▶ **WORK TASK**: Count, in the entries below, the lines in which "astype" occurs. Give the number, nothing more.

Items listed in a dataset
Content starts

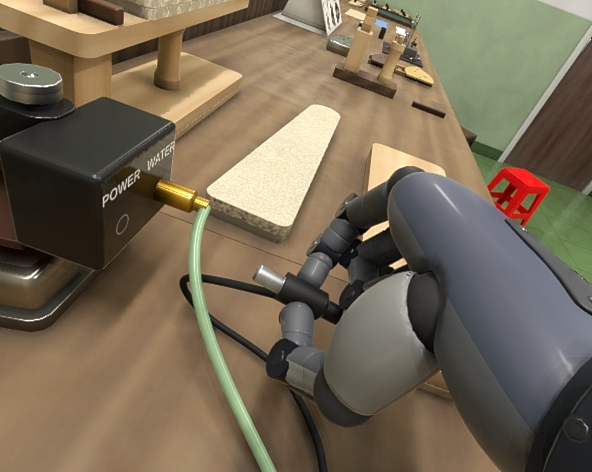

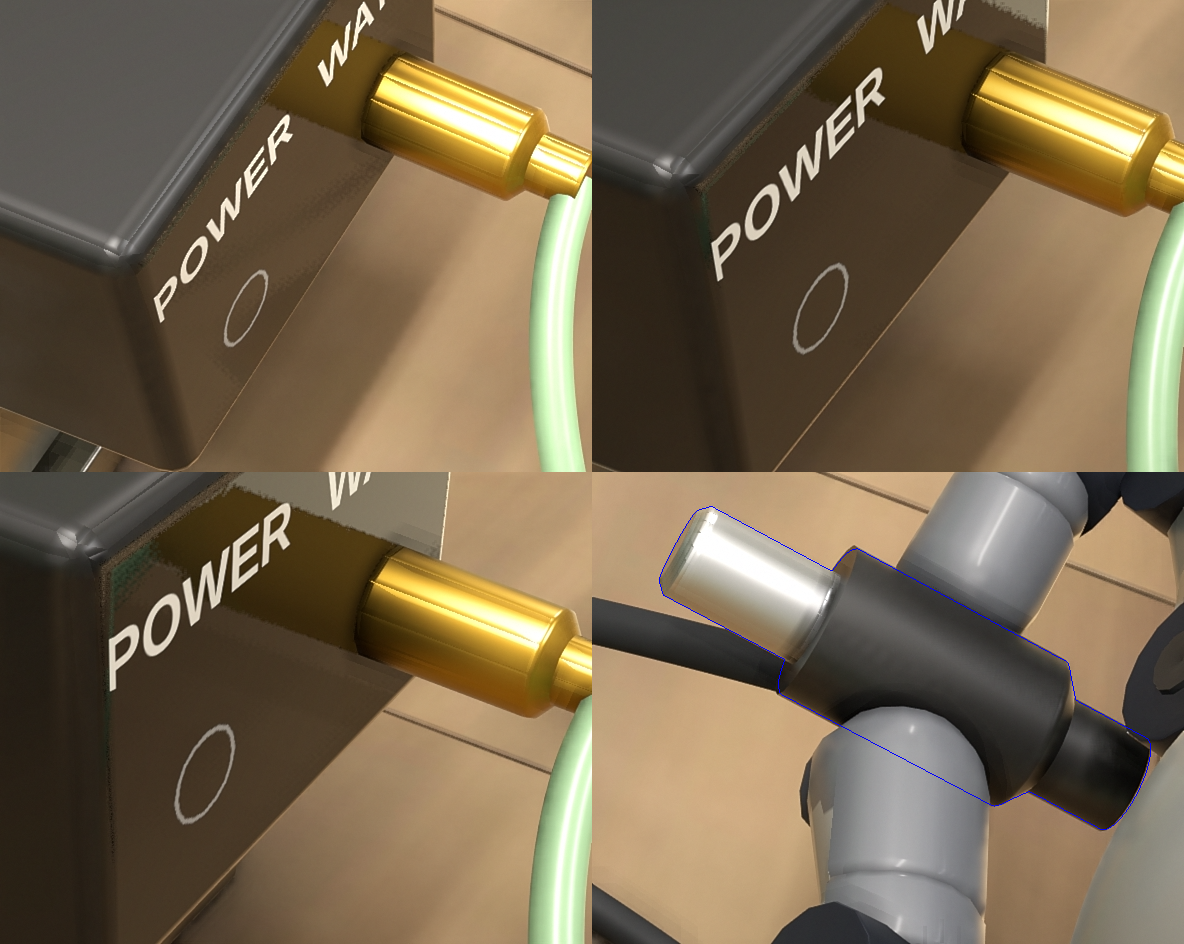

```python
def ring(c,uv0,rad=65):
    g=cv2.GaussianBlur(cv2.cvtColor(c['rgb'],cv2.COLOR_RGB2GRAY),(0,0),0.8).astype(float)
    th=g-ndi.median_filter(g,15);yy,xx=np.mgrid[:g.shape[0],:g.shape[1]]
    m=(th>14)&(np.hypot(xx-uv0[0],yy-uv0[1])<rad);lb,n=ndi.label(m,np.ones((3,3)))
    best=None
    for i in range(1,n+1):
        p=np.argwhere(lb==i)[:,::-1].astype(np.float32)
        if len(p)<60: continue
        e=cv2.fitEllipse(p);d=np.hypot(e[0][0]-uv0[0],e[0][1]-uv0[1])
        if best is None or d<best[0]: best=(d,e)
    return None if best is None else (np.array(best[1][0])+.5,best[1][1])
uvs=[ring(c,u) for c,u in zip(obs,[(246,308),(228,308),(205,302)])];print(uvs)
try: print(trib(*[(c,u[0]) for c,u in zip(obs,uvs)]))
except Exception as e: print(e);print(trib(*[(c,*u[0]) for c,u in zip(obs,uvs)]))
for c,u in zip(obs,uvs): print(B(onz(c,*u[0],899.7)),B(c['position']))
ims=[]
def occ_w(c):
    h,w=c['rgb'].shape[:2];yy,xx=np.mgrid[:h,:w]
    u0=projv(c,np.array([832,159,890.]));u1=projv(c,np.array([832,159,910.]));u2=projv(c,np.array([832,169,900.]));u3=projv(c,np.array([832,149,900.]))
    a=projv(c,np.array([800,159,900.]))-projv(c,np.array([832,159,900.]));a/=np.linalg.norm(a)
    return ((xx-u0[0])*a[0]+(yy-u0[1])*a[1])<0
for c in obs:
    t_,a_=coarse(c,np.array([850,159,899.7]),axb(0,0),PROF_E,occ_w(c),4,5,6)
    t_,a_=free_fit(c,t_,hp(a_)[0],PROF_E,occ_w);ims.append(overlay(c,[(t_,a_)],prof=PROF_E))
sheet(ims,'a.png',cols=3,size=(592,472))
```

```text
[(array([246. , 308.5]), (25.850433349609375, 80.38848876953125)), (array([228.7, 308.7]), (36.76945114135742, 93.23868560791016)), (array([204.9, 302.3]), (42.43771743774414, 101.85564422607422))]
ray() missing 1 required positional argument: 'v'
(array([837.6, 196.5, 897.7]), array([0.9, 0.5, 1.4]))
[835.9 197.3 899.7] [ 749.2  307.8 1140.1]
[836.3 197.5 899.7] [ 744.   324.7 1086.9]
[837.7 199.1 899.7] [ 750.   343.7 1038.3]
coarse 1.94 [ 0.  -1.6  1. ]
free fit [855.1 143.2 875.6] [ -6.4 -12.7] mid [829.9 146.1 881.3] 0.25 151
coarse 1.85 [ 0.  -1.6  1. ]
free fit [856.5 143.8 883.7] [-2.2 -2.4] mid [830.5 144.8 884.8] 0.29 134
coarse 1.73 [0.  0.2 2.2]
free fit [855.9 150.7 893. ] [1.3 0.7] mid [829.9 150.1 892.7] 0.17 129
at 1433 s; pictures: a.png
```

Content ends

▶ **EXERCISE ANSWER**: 2